I really like Annabelle and Simon for the first 80% of the book. Simon is a bit of a bitter soul--Nicholas's mother was a woman Simon had courted but married George, the duke. He didn't speak to his brother again before George and his wife died. He went into the army, had plans for his life--but now he's guardian to a little boy that he resents.

And Simon is unlikeable for the first third of the book. He really resents his nephew. I applaud Olivia Drake for actually writing a guardian who doesn't like his ward rather than paying lip service.  It gives Annabelle something to do when she shows up.
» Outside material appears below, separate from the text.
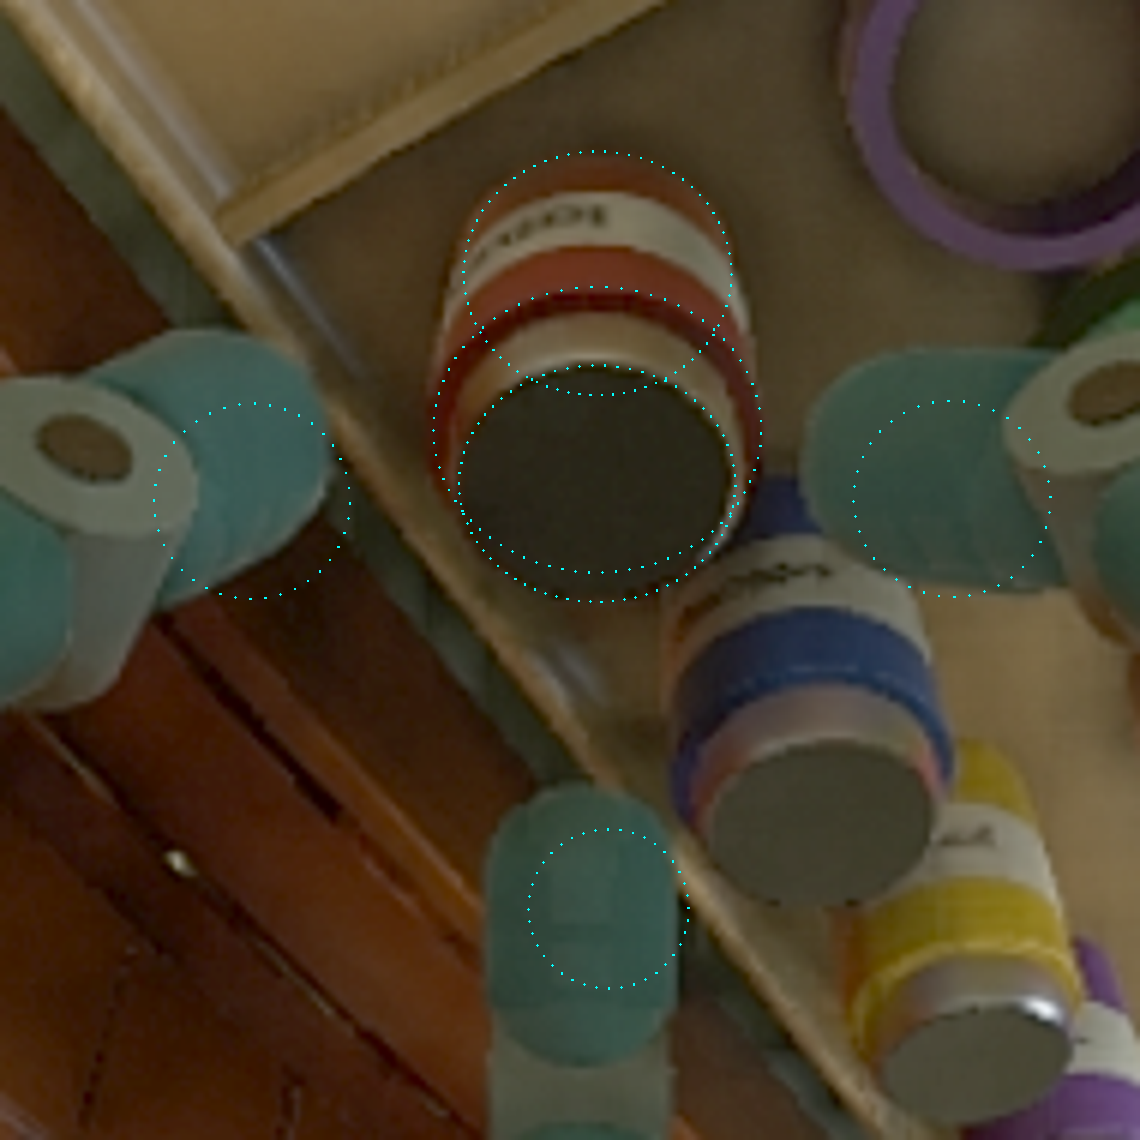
My main problem is that Simon's POV disappears in the last part of the book, leading up to the climax. He does an about face that we don't get to see, only experience when Annabelle does. I expect my main leads to do equal heavy lifting in my romance novels, and Simon's epiphany happens off screen. There are a couple of things that happen this way towards the end. The background plot with attempted killing and whatnot -- it happens in a bit of a hurry, and I think that's why it feels rushed at the end.

It's an overall satisfying read, but if Simon had just showed up at the end of the book, it could have been one of my top favorites.